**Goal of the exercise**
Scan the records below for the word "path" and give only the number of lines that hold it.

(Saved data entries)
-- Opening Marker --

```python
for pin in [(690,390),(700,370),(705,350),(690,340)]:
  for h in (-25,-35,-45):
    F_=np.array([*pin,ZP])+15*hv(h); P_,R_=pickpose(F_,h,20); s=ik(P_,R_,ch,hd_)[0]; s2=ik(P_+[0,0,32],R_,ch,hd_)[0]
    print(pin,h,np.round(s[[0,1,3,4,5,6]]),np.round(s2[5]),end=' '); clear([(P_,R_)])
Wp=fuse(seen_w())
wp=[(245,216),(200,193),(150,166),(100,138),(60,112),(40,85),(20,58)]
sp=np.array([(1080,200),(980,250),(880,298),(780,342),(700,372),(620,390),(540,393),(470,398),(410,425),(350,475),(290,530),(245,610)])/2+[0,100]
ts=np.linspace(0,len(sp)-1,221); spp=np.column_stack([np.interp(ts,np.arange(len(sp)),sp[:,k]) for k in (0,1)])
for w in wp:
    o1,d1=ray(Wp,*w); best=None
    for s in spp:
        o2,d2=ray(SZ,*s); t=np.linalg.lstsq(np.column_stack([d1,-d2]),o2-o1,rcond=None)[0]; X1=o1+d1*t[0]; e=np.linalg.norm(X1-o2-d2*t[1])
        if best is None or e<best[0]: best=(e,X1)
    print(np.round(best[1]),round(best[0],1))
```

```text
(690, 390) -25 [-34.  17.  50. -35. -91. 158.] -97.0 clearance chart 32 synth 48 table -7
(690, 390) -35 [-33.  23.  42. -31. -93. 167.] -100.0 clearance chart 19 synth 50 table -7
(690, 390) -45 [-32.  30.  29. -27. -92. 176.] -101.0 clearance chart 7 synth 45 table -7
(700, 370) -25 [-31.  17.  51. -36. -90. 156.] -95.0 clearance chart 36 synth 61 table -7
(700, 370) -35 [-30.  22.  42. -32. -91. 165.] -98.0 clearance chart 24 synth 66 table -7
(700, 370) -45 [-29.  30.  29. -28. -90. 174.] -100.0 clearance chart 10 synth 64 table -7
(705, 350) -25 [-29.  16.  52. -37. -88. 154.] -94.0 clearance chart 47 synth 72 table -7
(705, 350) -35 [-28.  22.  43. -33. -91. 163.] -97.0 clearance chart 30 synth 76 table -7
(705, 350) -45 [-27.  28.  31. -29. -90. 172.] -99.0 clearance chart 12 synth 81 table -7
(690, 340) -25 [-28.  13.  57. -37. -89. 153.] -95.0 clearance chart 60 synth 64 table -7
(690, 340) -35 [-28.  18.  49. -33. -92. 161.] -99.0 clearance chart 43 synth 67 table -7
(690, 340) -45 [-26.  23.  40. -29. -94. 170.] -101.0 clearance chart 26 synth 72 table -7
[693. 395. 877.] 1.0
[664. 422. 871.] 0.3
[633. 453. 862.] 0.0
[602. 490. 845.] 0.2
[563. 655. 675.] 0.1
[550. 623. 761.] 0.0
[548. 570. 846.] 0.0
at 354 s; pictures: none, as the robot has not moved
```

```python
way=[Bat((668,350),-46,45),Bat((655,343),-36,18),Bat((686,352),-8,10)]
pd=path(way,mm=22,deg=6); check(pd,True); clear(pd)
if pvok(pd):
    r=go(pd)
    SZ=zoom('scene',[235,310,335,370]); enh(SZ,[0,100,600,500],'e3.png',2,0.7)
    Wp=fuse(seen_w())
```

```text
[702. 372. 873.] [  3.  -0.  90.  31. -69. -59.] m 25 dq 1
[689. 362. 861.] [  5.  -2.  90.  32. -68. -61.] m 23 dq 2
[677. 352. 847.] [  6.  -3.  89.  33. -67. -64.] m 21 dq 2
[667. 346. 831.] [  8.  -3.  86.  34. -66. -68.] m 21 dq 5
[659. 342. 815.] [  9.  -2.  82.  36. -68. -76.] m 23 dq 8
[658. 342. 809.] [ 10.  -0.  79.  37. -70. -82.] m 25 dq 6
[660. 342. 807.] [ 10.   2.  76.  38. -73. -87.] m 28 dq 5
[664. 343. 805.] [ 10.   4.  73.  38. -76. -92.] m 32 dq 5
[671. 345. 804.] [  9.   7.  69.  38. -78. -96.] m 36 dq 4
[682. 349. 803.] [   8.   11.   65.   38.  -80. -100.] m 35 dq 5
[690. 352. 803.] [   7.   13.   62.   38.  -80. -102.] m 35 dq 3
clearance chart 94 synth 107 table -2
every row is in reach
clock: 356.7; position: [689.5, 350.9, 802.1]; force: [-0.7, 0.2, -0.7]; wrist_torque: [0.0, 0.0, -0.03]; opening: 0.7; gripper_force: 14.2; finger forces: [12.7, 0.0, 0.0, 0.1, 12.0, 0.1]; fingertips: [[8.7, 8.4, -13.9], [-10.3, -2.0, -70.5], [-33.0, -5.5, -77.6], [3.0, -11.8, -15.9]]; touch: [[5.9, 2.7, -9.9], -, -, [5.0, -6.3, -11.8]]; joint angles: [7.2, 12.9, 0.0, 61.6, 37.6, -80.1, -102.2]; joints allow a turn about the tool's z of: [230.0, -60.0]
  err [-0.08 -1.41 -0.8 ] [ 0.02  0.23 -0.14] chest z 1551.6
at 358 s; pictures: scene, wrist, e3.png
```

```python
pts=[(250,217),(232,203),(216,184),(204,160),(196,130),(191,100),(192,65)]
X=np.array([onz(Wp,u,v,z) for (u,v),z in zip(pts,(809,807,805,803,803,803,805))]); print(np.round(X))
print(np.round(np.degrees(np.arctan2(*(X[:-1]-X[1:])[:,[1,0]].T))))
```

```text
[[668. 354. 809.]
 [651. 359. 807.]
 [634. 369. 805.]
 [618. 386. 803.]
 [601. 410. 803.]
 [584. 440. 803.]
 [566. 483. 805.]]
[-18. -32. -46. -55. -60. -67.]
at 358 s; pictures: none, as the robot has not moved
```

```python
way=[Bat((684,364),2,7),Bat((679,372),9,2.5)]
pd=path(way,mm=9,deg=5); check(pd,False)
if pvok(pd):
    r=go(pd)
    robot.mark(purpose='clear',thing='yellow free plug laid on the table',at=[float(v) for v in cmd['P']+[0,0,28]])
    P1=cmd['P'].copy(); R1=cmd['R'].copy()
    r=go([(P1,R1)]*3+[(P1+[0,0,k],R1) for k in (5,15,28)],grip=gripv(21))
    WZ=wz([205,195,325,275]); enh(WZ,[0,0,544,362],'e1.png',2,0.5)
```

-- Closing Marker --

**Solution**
2